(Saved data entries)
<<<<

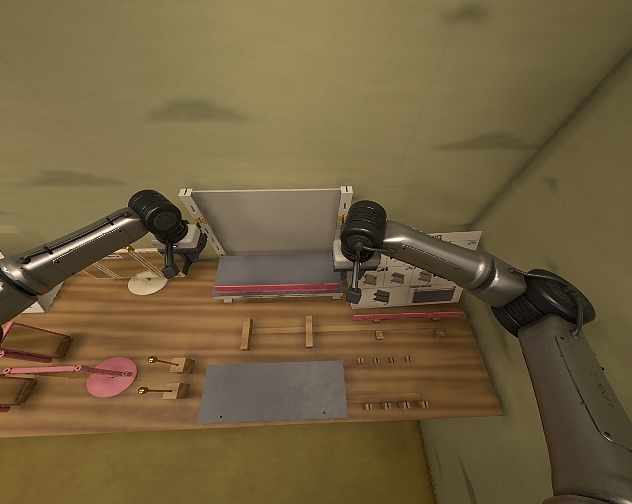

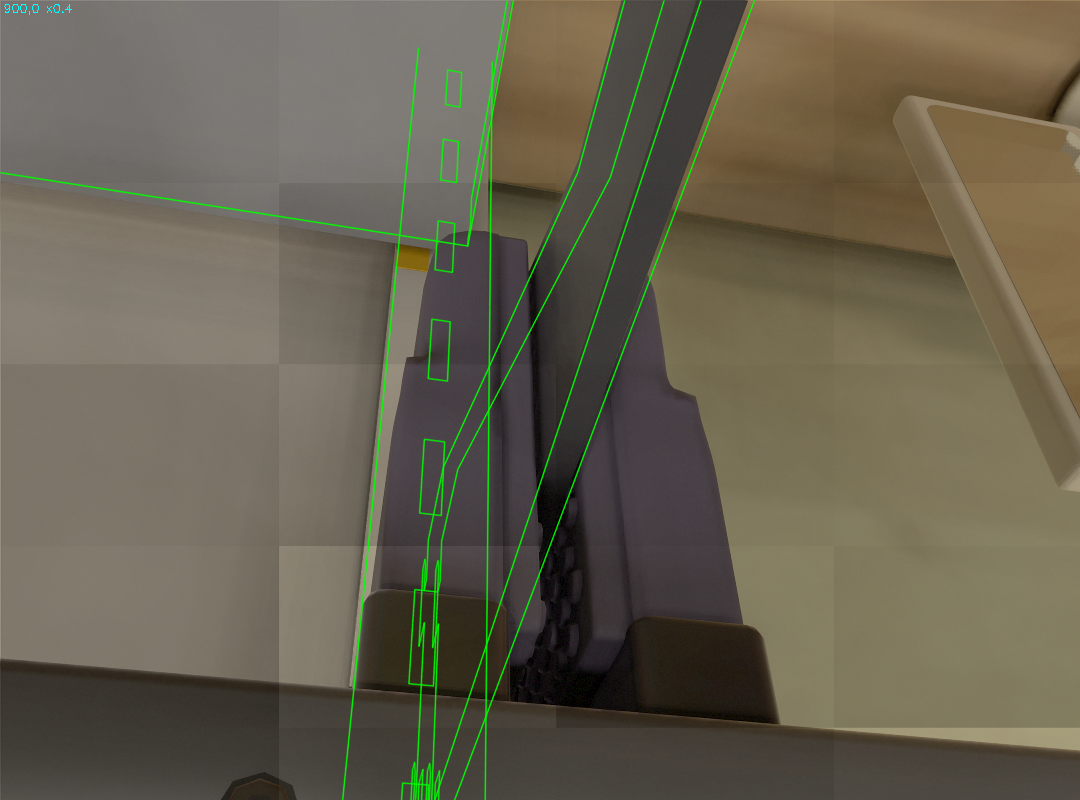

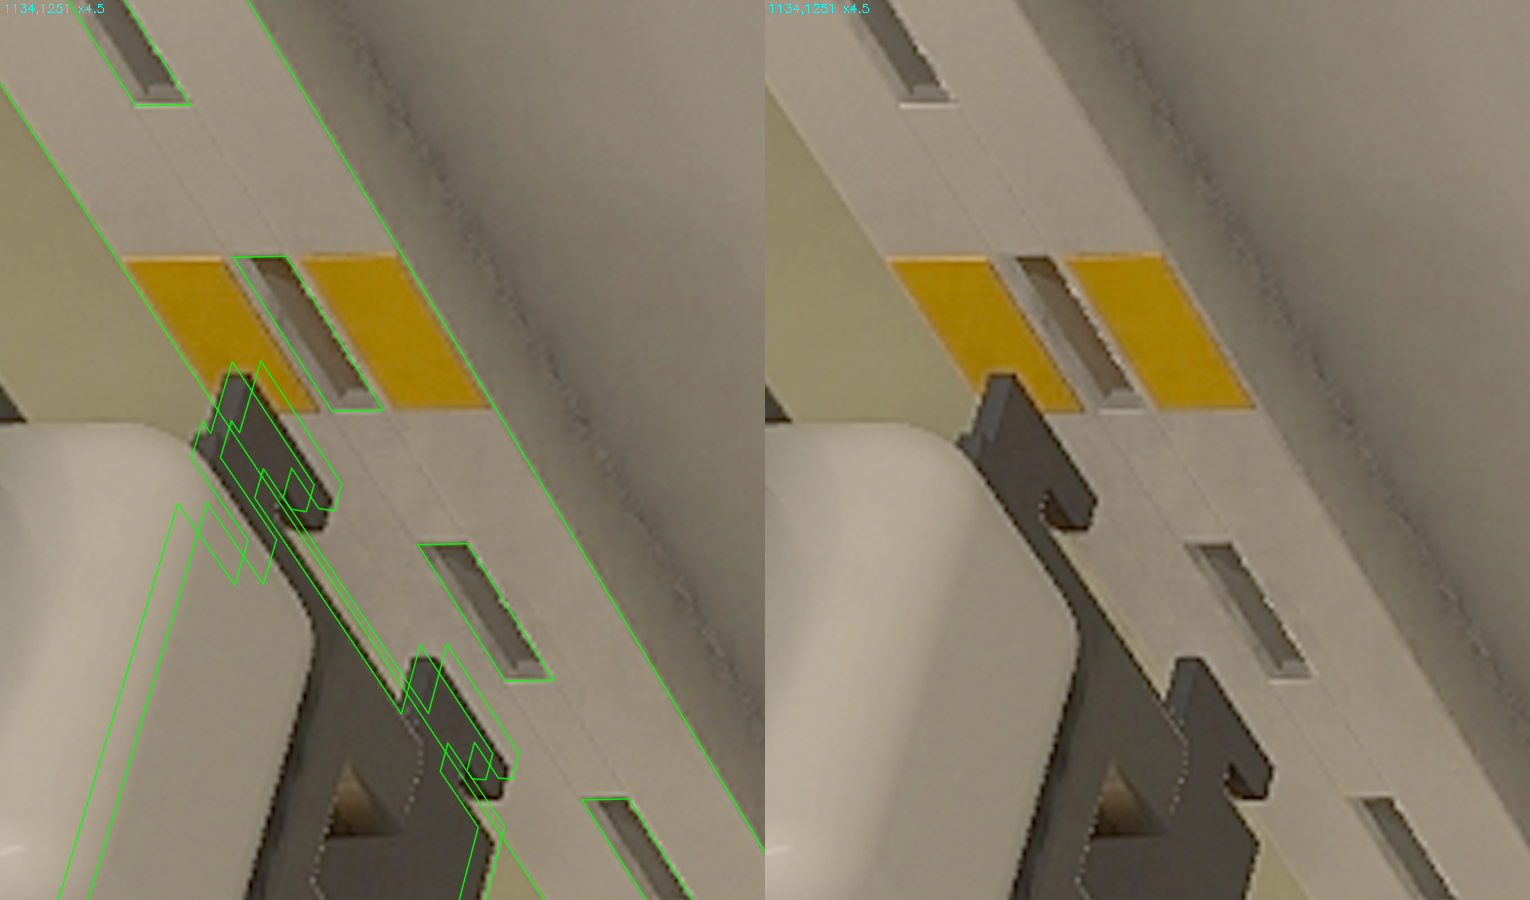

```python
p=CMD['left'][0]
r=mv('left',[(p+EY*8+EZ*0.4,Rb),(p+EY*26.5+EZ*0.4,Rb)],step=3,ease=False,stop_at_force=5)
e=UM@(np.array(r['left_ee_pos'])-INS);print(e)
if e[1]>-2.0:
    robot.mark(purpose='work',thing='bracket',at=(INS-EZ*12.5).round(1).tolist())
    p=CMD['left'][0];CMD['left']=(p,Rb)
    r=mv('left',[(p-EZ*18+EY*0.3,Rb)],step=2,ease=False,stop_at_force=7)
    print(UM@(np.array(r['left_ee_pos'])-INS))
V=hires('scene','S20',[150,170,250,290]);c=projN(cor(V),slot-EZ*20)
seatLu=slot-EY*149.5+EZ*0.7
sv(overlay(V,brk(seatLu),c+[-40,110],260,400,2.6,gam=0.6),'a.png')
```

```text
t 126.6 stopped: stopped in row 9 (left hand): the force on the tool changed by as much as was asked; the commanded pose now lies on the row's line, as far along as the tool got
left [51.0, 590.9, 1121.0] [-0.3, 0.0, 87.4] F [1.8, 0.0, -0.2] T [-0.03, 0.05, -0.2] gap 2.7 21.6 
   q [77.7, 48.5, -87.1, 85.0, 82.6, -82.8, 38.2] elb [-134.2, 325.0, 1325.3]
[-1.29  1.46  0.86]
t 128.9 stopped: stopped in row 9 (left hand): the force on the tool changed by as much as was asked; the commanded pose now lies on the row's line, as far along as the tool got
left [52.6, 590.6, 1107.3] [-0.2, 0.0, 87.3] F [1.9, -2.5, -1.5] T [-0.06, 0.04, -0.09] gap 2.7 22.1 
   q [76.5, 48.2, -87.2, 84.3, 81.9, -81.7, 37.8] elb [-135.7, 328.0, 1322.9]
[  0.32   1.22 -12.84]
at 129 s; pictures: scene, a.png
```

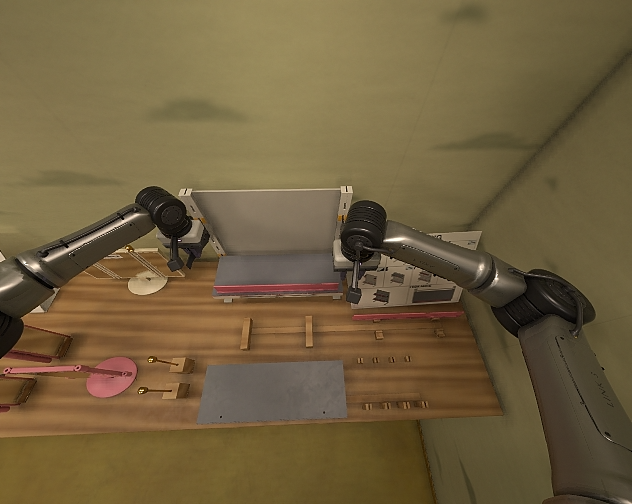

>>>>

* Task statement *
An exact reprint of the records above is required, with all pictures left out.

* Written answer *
```python
p=CMD['left'][0]
r=mv('left',[(p+EY*8+EZ*0.4,Rb),(p+EY*26.5+EZ*0.4,Rb)],step=3,ease=False,stop_at_force=5)
e=UM@(np.array(r['left_ee_pos'])-INS);print(e)
if e[1]>-2.0:
    robot.mark(purpose='work',thing='bracket',at=(INS-EZ*12.5).round(1).tolist())
    p=CMD['left'][0];CMD['left']=(p,Rb)
    r=mv('left',[(p-EZ*18+EY*0.3,Rb)],step=2,ease=False,stop_at_force=7)
    print(UM@(np.array(r['left_ee_pos'])-INS))
V=hires('scene','S20',[150,170,250,290]);c=projN(cor(V),slot-EZ*20)
seatLu=slot-EY*149.5+EZ*0.7
sv(overlay(V,brk(seatLu),c+[-40,110],260,400,2.6,gam=0.6),'a.png')
```

```text
t 126.6 stopped: stopped in row 9 (left hand): the force on the tool changed by as much as was asked; the commanded pose now lies on the row's line, as far along as the tool got
left [51.0, 590.9, 1121.0] [-0.3, 0.0, 87.4] F [1.8, 0.0, -0.2] T [-0.03, 0.05, -0.2] gap 2.7 21.6 
   q [77.7, 48.5, -87.1, 85.0, 82.6, -82.8, 38.2] elb [-134.2, 325.0, 1325.3]
[-1.29  1.46  0.86]
t 128.9 stopped: stopped in row 9 (left hand): the force on the tool changed by as much as was asked; the commanded pose now lies on the row's line, as far along as the tool got
left [52.6, 590.6, 1107.3] [-0.2, 0.0, 87.3] F [1.9, -2.5, -1.5] T [-0.06, 0.04, -0.09] gap 2.7 22.1 
   q [76.5, 48.2, -87.2, 84.3, 81.9, -81.7, 37.8] elb [-135.7, 328.0, 1322.9]
[  0.32   1.22 -12.84]
at 129 s; pictures: scene, a.png
```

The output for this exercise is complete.